IN THE COURT OF APPEAL OF THE STATE OF CALIFORNIA
SECOND APPELLATE DISTRICT
DIVISION ONE
THE PEOPLE,
Plaintiff and Respondent,
v.
GARY LENORY HUDSON,
Defendant and Appellant.
B278709
(Los Angeles County
Super. Ct. No. TA139329)
APPEAL from a judgment of the Superior Court of Los Angeles County. John J. Lonergan, Jr., Judge. Affirmed.
Frank Duncan for Defendant and Appellant.
Xavier Becerra, Attorney General, Gerald A. Engler, Chief Assistant Attorney General, Lance E. Winters, Senior Assistant Attorney General, Michael C. Keller and Eric J. Kohm, Deputy Attorneys General, for Plaintiff and Respondent.
______________________________________
Defendant and appellant Gary L. Hudson appeals from a judgment following a jury trial that resulted in his conviction on three felony counts. A five-count information filed on April 6, 2016, charged him with: (1) assault on a peace officer with a semiautomatic firearm in violation of Penal Code section 245, subdivision (d)(2) (counts 1 through 3); (2) possession of a firearm by a felon in violation of section 29800, subdivision (a)(1) (count 4); and (3) possession of ammunition by a person prohibited from possessing a firearm due to a prior conviction in violation of section 30305, subdivision (a)(1) (count 5). The jury found Hudson guilty on counts 4 and 5. On count 1, the jury found Hudson not guilty of the charged offense of assault on a peace officer but guilty of the lesser included offense of assault with a firearm in violation of section 245, subdivision (a)(2). The jury also found true the special allegation that Hudson used a firearm in committing the offense. The jury failed to reach a verdict on counts 2 and 3. The trial court sentenced Hudson to 9 years 4 months in state prison.
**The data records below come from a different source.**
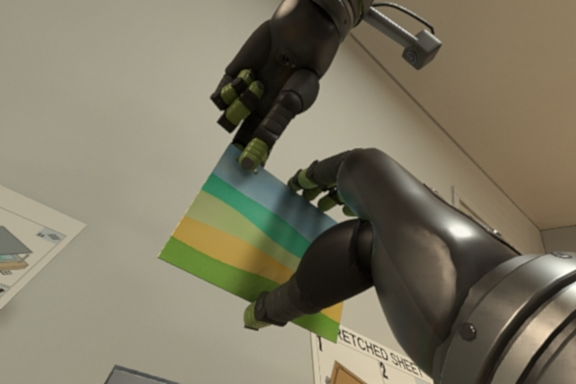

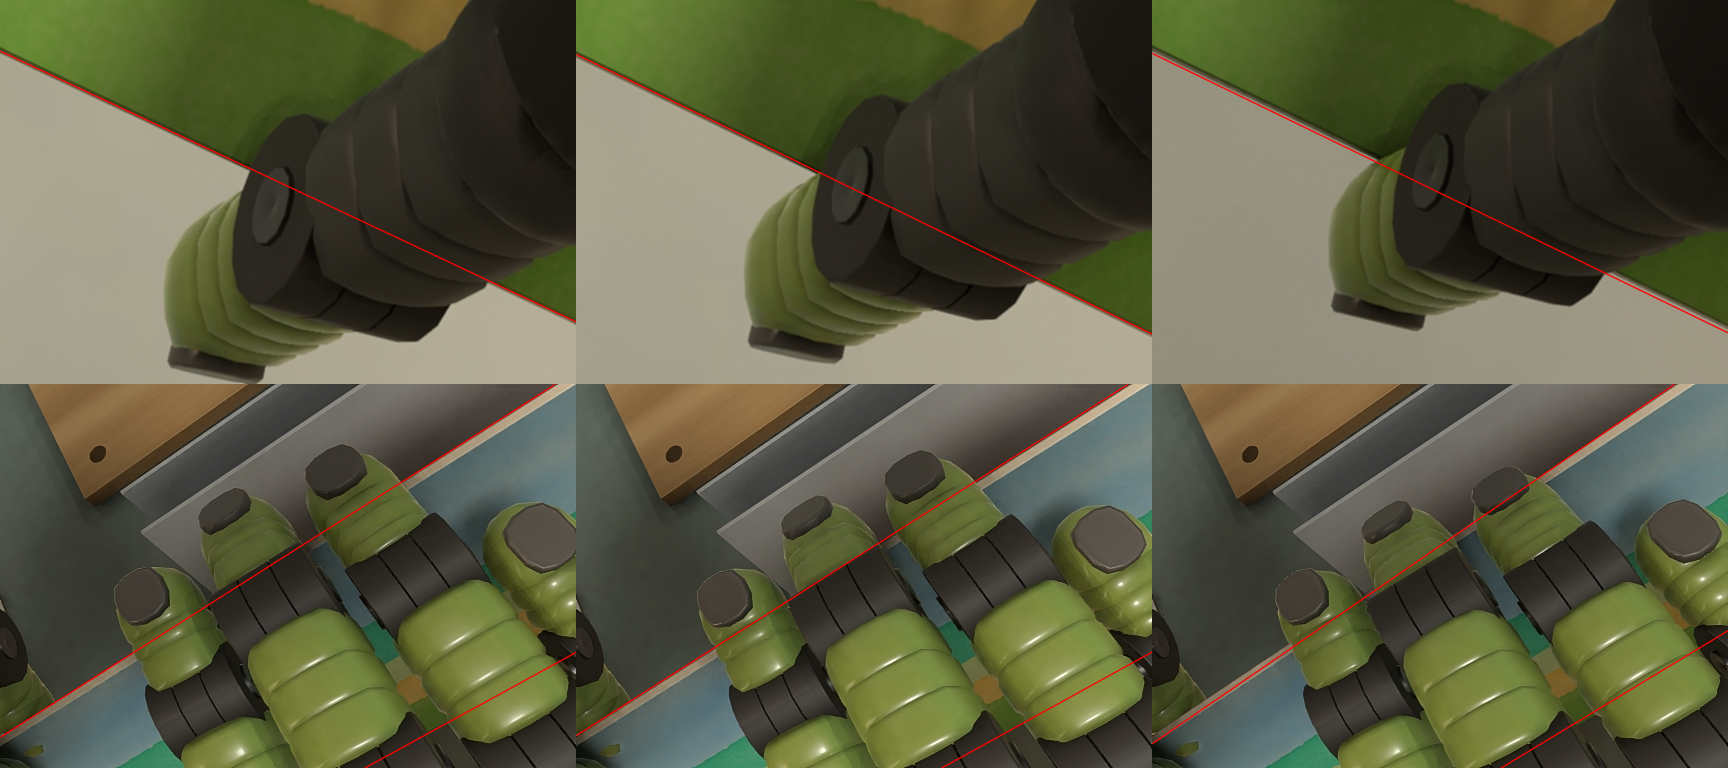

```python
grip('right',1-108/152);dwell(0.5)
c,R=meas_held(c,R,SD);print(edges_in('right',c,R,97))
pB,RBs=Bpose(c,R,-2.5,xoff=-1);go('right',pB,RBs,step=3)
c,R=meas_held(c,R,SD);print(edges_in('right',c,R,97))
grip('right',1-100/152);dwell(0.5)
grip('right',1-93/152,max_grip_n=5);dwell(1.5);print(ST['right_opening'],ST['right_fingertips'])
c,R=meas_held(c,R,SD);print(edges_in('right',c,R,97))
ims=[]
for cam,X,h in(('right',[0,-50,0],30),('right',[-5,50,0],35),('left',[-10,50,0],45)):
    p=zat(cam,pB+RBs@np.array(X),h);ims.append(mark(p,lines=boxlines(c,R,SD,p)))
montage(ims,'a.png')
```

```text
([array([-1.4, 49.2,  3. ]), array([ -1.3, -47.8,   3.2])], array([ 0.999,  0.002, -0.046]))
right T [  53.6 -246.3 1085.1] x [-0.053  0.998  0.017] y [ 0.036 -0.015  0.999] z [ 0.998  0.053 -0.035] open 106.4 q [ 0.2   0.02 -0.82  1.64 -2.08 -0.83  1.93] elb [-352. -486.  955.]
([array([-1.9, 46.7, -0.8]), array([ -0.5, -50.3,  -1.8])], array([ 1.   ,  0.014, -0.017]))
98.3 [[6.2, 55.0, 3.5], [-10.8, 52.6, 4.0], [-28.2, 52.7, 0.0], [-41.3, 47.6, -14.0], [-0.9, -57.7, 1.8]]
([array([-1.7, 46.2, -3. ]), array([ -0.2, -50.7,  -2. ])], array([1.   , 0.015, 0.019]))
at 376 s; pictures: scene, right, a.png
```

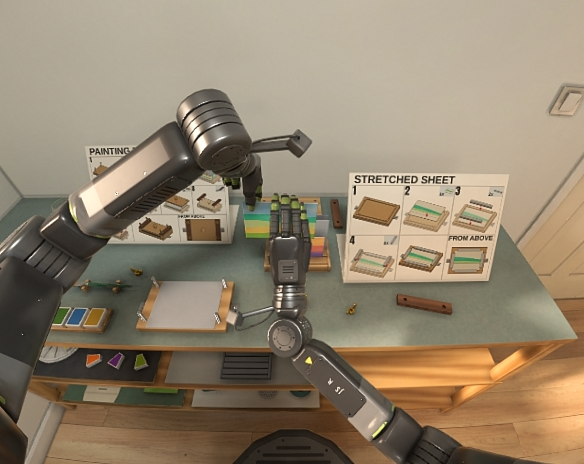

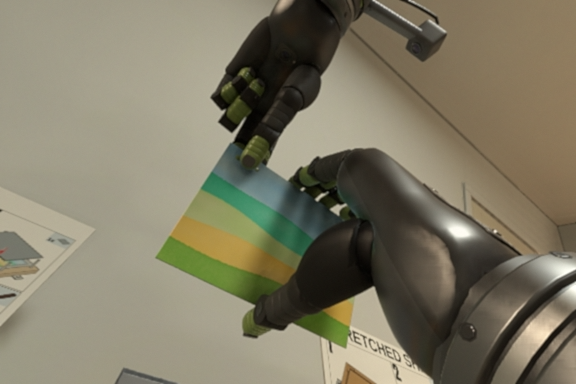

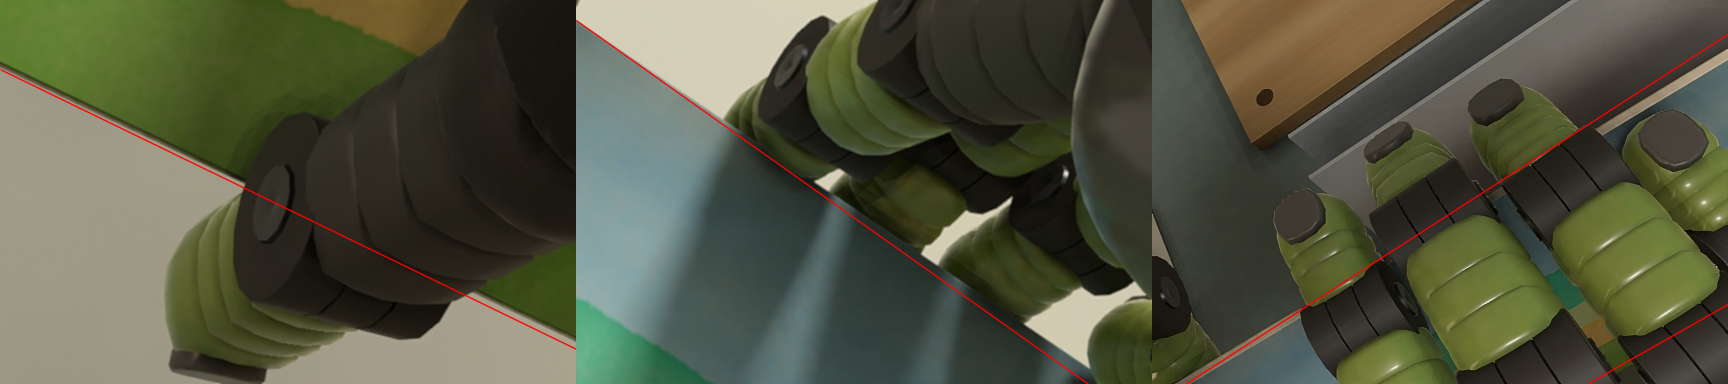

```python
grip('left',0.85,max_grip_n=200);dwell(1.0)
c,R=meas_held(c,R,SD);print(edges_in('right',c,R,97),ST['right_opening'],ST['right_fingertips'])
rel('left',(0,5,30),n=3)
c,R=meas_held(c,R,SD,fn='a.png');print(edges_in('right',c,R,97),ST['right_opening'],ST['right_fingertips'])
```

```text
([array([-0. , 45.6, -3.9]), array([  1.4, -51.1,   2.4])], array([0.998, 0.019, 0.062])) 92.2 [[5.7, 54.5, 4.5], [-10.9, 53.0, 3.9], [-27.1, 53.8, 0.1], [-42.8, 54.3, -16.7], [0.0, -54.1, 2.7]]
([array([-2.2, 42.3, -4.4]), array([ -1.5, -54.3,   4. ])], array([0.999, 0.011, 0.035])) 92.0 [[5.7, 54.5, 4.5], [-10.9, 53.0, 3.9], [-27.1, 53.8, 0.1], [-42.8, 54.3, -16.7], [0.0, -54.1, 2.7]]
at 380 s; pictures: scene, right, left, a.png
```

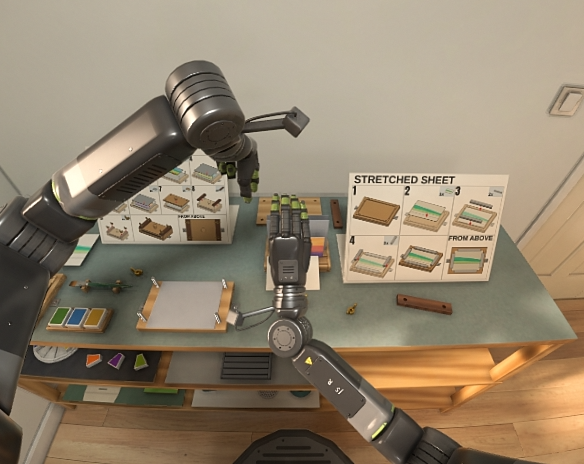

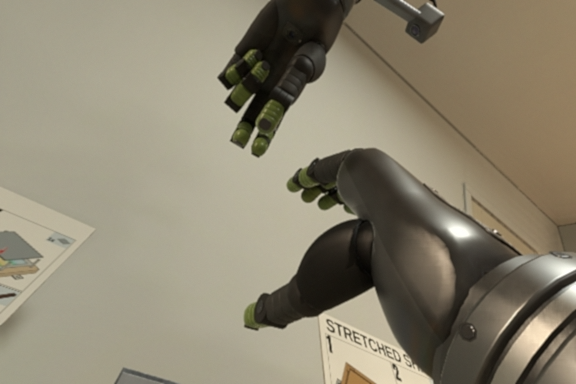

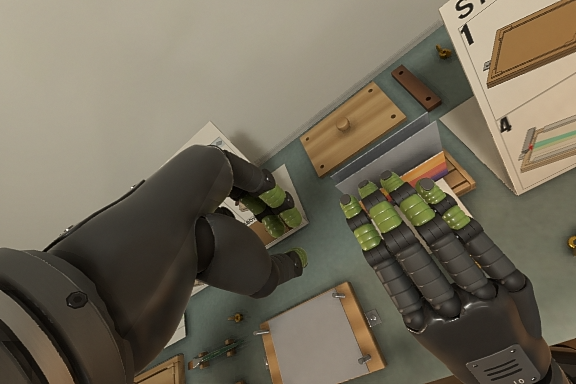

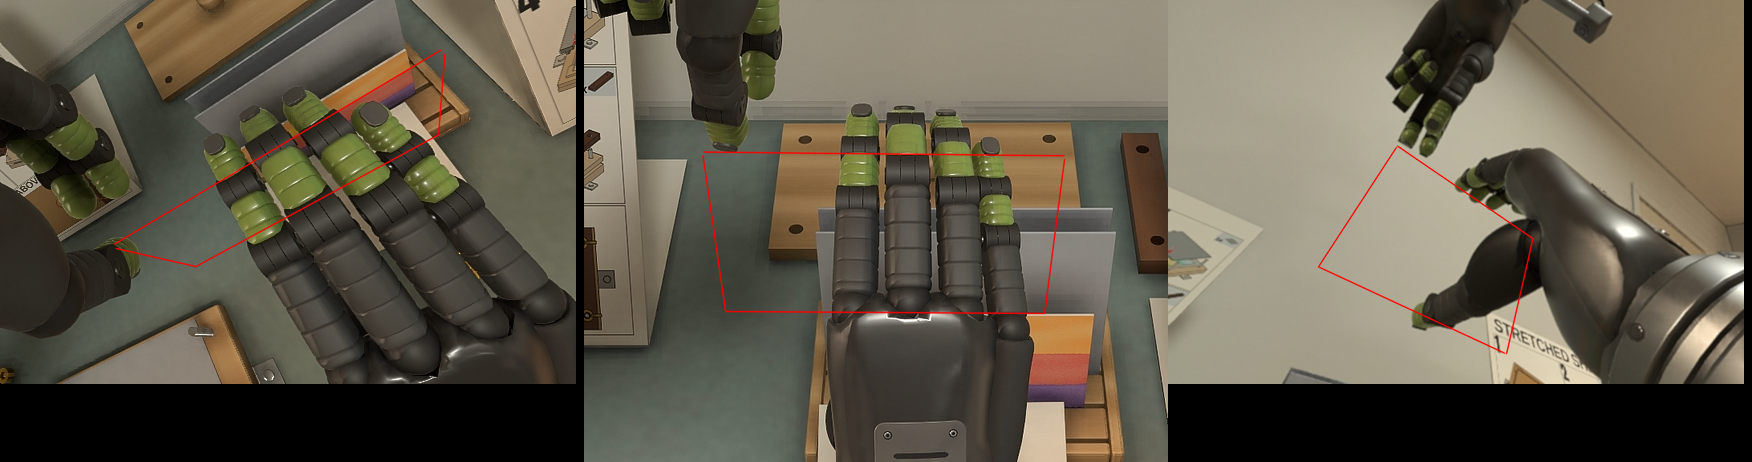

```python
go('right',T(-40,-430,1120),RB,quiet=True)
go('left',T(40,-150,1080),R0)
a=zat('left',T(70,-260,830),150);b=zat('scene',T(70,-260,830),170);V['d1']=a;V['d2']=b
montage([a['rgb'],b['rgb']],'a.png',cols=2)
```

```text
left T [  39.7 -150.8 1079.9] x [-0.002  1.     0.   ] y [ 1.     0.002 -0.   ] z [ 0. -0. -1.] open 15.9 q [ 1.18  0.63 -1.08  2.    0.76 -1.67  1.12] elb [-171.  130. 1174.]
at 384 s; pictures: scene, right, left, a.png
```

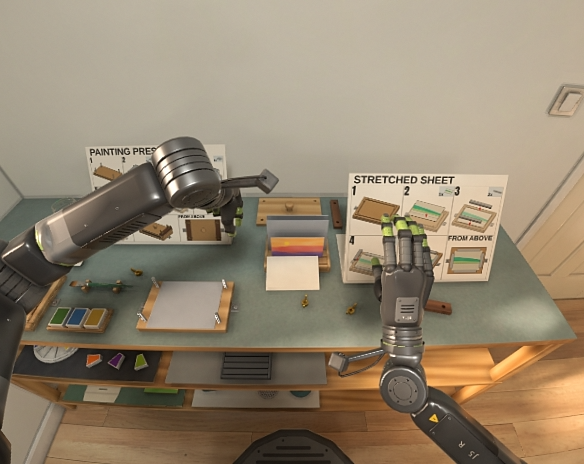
Hudson raises three issues on appeal. First, he argues that the evidence was insufficient for conviction on count 1. Second, he argues that the trial court erred in admitting evidence that the firearm Hudson used in committing the assault had an obliterated serial number. Third, he claims that the trial court denied his Sixth Amendment confrontation right by limiting his cross-examination of a testifying officer. We find no error with respect to any of these issues and therefore affirm.
FACTUAL BACKGROUND
1. The Prosecution’s Case-in-Chief
On February 10, 2016, about 10 deputy sheriffs and other law enforcement officers were outside Hudson’s residence for the purpose of serving an arrest warrant. About 11:20 a.m. Detective Adam Navarrette saw Hudson leave the house, look around, and walk back to the house. About 11:50 a.m. Hudson again left the house, walked across the street and got into his car, a gray Cadillac. He closed the door to the car.
The officers converged with several vehicles to box Hudson in and to make sure that he would not drive away. Navarrette could see inside Hudson’s car. Navarrette approached the car and observed Hudson holding the driver’s side of the steering wheel with his left hand. He had a gun in his right hand, which Navarrette recognized as a black semiautomatic weapon. Hudson had the gun pointed directly at Navarrette’s partner, Detective Rodriguez.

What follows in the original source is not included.